Given the value of what’s on offer, the responsibility of sourcing a suitable recipient is difficult. Serge was clear that he had no intention of signing a European team on a short-term contract purely to utilise the tickets, stating that it’s not something he’d feel comfortable with, especially with such strong loyalties to his pre-existing Battalion roster. Instead, he entrusted the job of identifying a team to Aaron Baker, Bulkhead’s community manager.

“It would be great to have a representing Vatic team in EU someday, but I'm not comfortable with signing players on such short notice, especially since it would have likely been a newly created team and we try our best to make investments into players and teams that either have a proven track record or are able to show intention to stay together for the long run. This is why I asked [Aaron Baker] to make the decision as to who will get the tickets so we can remain un-affiliated.”

...we landed on donating the LAN tickets so as to not hurt the prize pool and provide a team that otherwise would not have been able to attend, the opportunity to do so.

There is likely to already be a handful of shortlisted teams. There are plenty of free agents and un-supported rosters who would dive on free tickets and a shot at the prize money, but, just like Serge and his team, Aaron’s focus will (and rightly should) be on the development of a worthy side short of resources rather than short-sighted splurges. Vatic, as a brand, share this mentality when it comes to building their own identity.
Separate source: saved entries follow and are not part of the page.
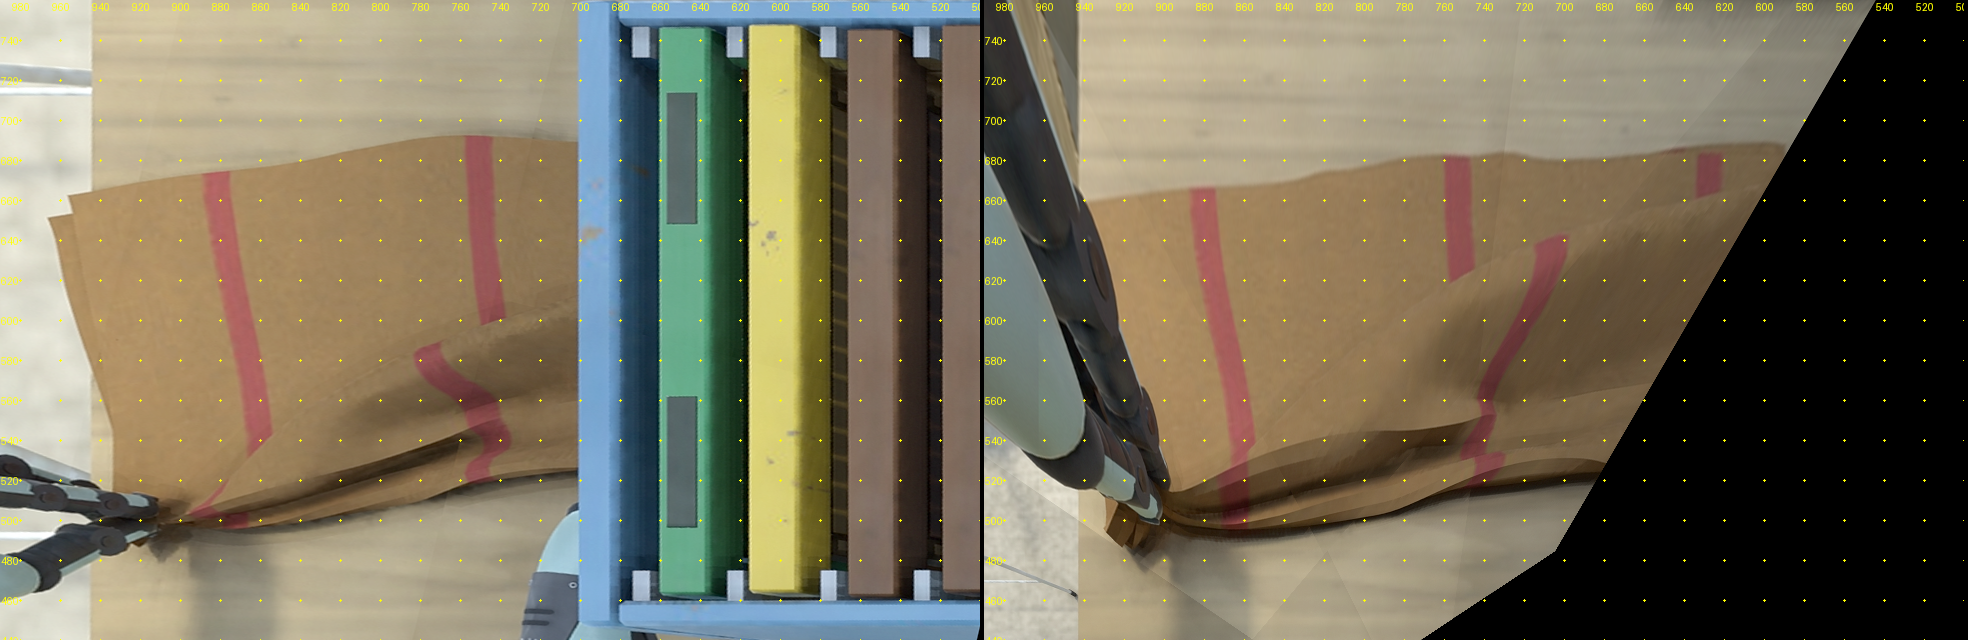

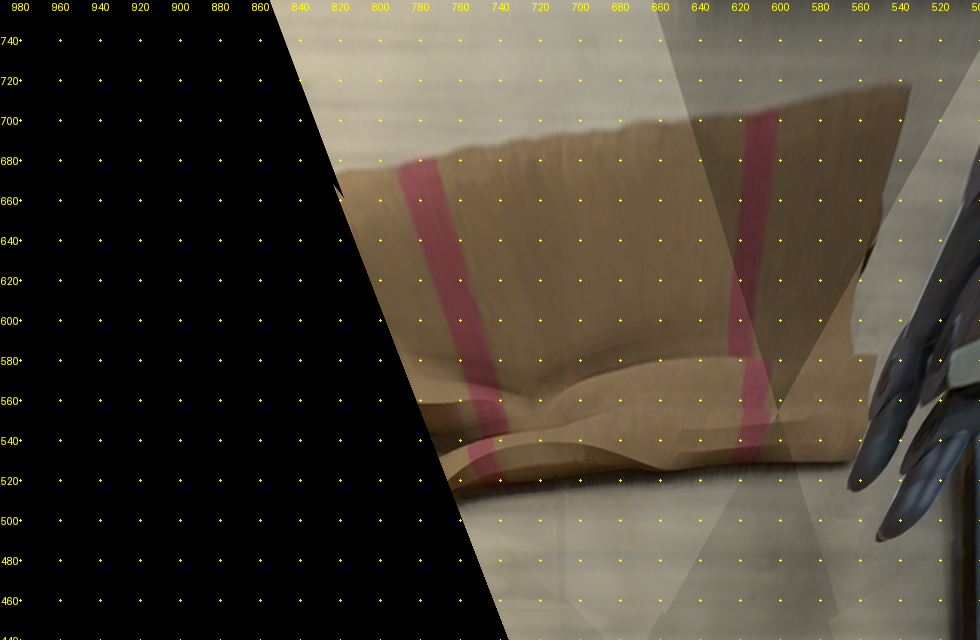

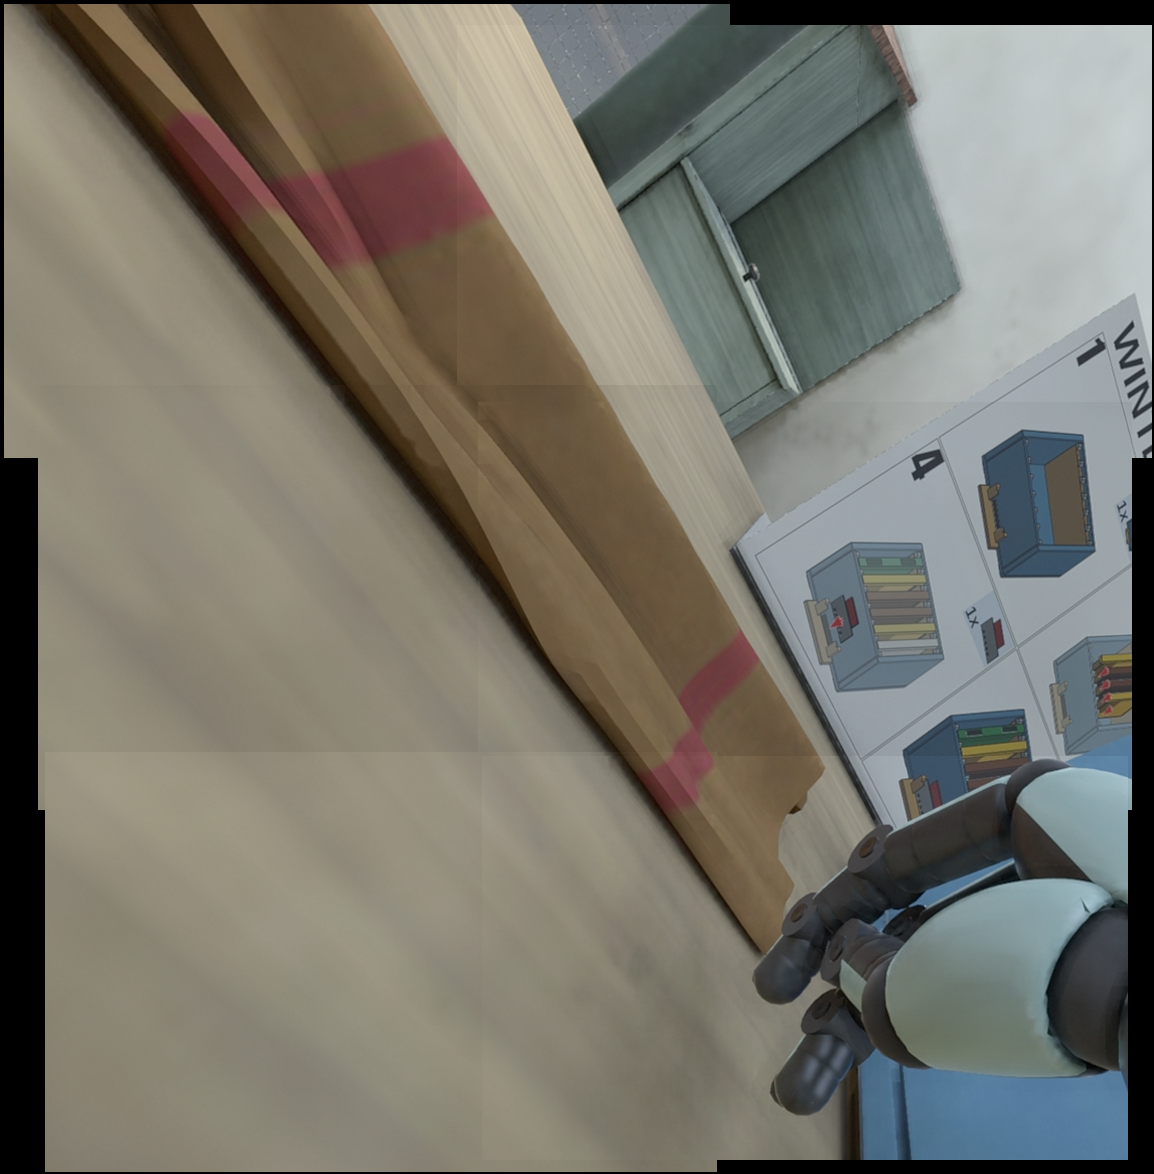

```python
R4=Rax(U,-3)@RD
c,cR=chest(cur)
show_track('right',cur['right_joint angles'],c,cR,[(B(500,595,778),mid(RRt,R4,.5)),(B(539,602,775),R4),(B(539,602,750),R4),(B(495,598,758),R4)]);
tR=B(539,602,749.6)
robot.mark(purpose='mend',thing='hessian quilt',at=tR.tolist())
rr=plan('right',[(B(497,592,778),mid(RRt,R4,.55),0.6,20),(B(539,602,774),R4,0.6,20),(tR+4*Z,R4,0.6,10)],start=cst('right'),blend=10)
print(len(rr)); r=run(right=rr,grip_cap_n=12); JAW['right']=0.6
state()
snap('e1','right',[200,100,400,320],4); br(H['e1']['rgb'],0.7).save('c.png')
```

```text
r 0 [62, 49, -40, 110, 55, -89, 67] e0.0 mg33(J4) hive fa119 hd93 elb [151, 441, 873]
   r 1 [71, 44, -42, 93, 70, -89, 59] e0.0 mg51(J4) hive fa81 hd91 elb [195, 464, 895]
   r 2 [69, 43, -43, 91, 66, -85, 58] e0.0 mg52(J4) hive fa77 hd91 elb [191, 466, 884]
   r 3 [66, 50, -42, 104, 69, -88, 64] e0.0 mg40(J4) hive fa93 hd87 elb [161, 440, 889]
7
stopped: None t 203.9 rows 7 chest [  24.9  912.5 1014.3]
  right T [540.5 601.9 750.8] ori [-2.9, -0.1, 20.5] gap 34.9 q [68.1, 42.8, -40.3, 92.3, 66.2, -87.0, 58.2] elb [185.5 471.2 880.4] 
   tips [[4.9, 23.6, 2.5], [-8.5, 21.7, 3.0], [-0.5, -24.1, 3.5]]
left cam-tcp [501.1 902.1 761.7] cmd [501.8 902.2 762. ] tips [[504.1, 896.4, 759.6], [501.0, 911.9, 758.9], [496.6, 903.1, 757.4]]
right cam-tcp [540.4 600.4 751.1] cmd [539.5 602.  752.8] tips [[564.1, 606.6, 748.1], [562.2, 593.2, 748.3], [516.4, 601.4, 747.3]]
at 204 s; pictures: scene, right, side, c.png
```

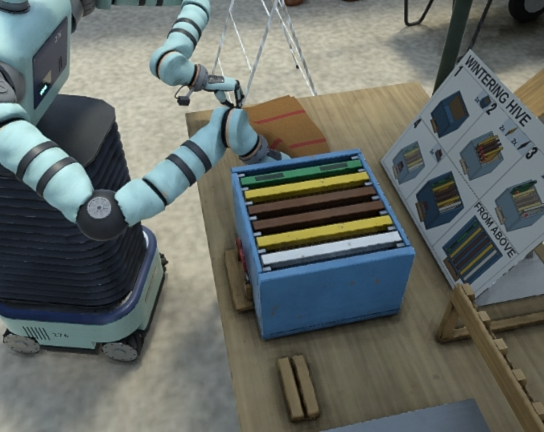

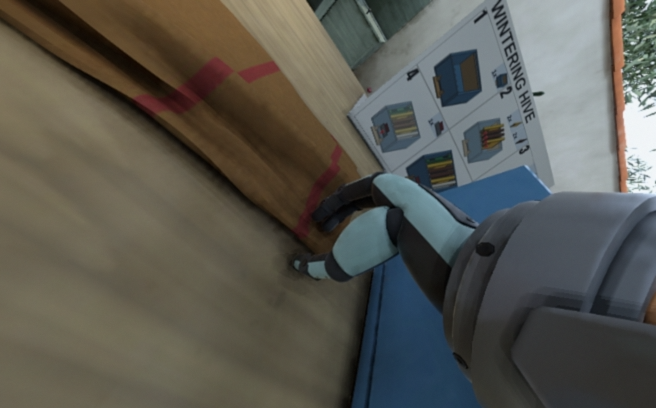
“We are still missing much of the core fundamentals that should be present with any start-up business or esports organization” describes Gaidamaka. “Depending on how successful we are with the first round of funding will determine our next steps. In 6 months’, time I want us to be in a gaming house with salaried positions. In 12 months, I want us to surpass a Twitter following of 50K. By the 18 months mark I hope that when people are thinking about the development and success of esports on the east coast, Vatic Esports comes to mind.”

For any esports venture to be successful, there is an element of luck and Vatic will need their own to leave an impression on the business world of gaming. To some, the series of events which have left the organization having to donate their Epic LAN tickets will be coined ‘unlucky’, but – actually – it’s good fortune, at least for the Battalion community as a whole. Serge and his players have demonstrated the reason why this collection of passionate competitive gamers remain so tight-knit: a common interest in seeing the type of game Battalion is succeeding. It’s not Counter-Strike, it’s not Fortnite nor is it Quake or modern-era Call of Duty. It’s ours and we love it.

Adding some final words to a quick chat-cum-interview, Serge praised Bulkhead’s community manager, the man with a decision to make. “Huge shout out to Baker; I really admire him for his resilience in the scene and would like to highlight that he has offered to waive our players' entry fees to the next LAN that we choose to attend.”